You can see in the image above of your ArgoCD web console that the profile within the multi-tenancy-gitops
repository ArgoCD has been bootstrapped with is the single-cluster
. As a result, anything you want to apply/do to your quickstart environment will be done within that GitOps profile.
You can also see that the ArgoCD applications for the infrastructure
, services
and applications
layers are already created so that these will pick up any changes done, through code, at their respective layers.
Instructions¶
When you made the Red Hat OpenShift on IBM Cloud cluster request in the earlier section, automation has forked multi-tenancy-gitops
GitHub repository into your GitHub organization, the name of which you provided in the cluster request form. You can execute the following steps either locally by cloning the multi-tenancy-gitops
repository from your GitHub organization to your local workstation (and then make changes from you local workstation and commit and deliver those) or by using the new VSCode extension of GitHub Codespaces capability straight from your web browser (just open the multi-tenancy-gitops
repository in your GitHub organization in your browser and press the . key):
Note
For this guide, when following the instructions in the recipe below, consider GITOPS_PROFILE="0-bootstrap/single-cluster"
.
-
Review the
Infrastructure
layer kustomization.yaml and un-comment the resources to deploy to match the Cloud Pak for Data - Watson Knowledge Catalog recipe. -
Review the
Services
layer kustomization.yaml and un-comment the resources to deploy to match the Cloud Pak for Data - Watson Knowledge Catalog recipe. -
Commit and push changes to your git repository (the following code refers to the commands when you cloned the
multi-tenancy-gitops
repository locally on your workstation)
git add .
git commit -m "initial bootstrap setup"
git push origin
Verifying the Installation¶
-
After approximately 30 minutes, get the status of the control plane (lite-cr)

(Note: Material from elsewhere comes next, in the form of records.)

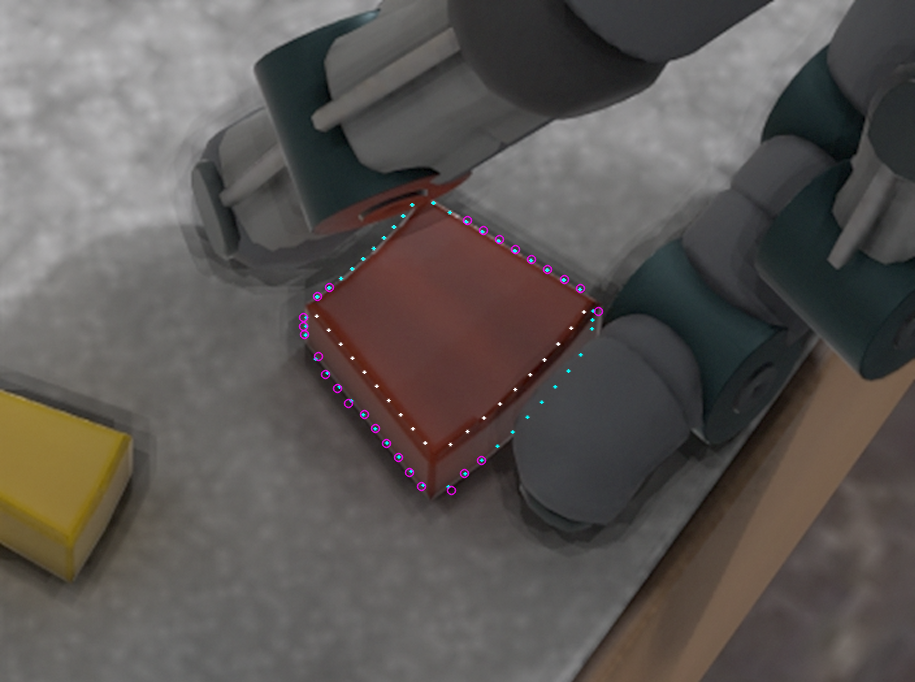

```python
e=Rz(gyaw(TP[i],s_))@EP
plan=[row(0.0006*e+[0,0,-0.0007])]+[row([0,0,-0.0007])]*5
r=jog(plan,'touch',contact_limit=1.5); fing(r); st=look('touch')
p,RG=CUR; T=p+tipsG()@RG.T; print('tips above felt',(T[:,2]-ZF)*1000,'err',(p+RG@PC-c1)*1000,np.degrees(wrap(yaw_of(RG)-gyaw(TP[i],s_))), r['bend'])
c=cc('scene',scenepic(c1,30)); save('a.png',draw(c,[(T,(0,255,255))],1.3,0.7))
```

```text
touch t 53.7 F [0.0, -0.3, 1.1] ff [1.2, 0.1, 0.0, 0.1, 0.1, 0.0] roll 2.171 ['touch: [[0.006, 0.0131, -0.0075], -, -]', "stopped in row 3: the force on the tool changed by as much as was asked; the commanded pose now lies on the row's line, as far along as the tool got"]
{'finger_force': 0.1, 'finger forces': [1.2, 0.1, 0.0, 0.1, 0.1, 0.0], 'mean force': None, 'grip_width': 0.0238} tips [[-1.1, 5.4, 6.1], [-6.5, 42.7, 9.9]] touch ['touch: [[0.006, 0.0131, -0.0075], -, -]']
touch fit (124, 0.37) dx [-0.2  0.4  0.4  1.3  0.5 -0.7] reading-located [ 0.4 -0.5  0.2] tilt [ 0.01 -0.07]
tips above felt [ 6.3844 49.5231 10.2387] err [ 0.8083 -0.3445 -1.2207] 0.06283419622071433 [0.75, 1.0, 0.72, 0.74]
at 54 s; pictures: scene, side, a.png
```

oc get ZenService lite-cr -n tools -o jsonpath="{.status.zenStatus}{'\n'}"
Cloud Pak for Data control plane is ready when the command returns
Completed
. If the command returns another status, wait for some more time and rerun the command. -
After approximately 3 hours, Get the status of Watson Knowledge Catalog (wkc-cr)
oc get WKC wkc-cr -n tools -o jsonpath="{.status.wkcStatus} {'\n'}"
Watson Knowledge Catalog is ready when the command returns
Completed
.
Cloud Pak for Data UI¶
-
Get the URL of the Cloud Pak for Data web client and open it in a browser.
echo https://`oc get ZenService lite-cr -n tools -o jsonpath="{.status.url}{'\n'}"`
-
The credentials for logging into the Cloud Pak for Data web client are
admin/<password>
where password is stored in a secret.oc extract secret/admin-user-details -n tools --keys=initial_admin_password --to=-
-
Log into the IBM Cloud Pak for Data UI using the password from previous step.
-
Click on the navigation menu icon on the top left corner. Click on Services menu option to expand it, then select Services catalog.
-
Under Status, select "Enabled" to display only the services that are installed and enabled in Cloud Pak for Data.
-
Notice the
Enabled
tag next to Watson Knowledge Catalog. There might be other enabled services as well.